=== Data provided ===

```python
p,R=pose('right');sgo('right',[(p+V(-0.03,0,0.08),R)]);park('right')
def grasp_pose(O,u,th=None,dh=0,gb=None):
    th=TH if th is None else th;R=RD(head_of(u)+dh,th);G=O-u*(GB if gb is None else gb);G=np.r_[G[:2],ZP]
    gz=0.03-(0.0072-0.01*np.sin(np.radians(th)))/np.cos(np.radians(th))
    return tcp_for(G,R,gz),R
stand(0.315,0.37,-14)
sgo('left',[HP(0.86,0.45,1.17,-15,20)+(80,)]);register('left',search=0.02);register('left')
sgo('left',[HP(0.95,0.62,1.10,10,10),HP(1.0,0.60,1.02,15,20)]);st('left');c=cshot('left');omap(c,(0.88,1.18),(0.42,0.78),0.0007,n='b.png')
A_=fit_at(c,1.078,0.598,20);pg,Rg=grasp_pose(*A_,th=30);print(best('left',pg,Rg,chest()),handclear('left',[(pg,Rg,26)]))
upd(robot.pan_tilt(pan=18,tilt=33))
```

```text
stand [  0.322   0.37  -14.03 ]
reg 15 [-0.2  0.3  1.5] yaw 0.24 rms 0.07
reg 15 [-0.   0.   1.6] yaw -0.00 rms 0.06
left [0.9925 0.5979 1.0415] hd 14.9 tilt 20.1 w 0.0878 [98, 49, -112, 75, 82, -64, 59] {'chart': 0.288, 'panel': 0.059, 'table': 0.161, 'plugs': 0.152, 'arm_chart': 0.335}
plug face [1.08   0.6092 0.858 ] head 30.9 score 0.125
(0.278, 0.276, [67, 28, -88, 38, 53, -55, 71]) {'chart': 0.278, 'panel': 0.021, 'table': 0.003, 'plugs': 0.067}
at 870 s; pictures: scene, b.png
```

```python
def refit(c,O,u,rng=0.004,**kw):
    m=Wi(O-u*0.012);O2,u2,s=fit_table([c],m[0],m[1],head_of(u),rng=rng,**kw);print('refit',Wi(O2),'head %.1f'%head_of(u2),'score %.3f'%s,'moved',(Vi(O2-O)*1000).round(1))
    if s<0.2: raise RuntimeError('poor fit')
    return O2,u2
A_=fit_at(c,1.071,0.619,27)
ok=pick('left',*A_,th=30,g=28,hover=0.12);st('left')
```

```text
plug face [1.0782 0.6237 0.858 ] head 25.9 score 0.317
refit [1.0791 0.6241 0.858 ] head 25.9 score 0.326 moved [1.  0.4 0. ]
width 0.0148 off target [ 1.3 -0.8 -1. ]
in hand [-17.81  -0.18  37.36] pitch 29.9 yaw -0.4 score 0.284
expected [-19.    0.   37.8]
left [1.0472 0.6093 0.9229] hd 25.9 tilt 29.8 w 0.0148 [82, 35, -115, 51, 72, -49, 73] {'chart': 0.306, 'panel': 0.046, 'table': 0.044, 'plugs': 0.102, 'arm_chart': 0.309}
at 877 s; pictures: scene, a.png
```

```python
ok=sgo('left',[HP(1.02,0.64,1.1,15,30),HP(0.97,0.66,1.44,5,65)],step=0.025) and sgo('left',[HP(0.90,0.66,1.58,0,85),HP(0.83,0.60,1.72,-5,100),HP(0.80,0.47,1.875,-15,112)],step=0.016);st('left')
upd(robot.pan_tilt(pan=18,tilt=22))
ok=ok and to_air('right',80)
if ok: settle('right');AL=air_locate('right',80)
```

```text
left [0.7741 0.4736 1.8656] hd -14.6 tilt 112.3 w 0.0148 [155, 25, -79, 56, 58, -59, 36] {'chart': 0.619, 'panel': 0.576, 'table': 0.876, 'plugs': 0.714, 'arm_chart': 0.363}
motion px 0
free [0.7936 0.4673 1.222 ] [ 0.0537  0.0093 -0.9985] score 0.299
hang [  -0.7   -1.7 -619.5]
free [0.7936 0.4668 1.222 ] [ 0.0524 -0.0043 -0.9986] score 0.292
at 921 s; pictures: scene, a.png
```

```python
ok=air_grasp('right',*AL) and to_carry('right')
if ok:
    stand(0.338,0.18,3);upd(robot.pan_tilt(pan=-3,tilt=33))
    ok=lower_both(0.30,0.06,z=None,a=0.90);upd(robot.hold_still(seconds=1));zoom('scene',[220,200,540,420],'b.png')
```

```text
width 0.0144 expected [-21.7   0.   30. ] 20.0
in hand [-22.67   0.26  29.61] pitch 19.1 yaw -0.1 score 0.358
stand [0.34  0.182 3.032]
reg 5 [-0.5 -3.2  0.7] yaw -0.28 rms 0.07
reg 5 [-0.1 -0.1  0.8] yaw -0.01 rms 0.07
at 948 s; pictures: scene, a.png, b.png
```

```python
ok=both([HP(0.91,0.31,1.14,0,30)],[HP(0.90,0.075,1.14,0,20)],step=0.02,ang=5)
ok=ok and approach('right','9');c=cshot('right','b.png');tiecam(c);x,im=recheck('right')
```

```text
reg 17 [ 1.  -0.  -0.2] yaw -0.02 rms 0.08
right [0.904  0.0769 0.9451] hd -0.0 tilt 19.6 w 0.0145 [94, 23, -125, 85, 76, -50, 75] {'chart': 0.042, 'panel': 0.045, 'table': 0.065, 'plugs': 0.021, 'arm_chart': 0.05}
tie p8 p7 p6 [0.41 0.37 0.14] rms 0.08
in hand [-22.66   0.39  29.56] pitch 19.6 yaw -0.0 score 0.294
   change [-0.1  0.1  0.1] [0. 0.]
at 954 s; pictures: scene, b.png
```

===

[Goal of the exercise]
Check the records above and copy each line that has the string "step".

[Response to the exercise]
ok=sgo('left',[HP(1.02,0.64,1.1,15,30),HP(0.97,0.66,1.44,5,65)],step=0.025) and sgo('left',[HP(0.90,0.66,1.58,0,85),HP(0.83,0.60,1.72,-5,100),HP(0.80,0.47,1.875,-15,112)],step=0.016);st('left')
ok=both([HP(0.91,0.31,1.14,0,30)],[HP(0.90,0.075,1.14,0,20)],step=0.02,ang=5)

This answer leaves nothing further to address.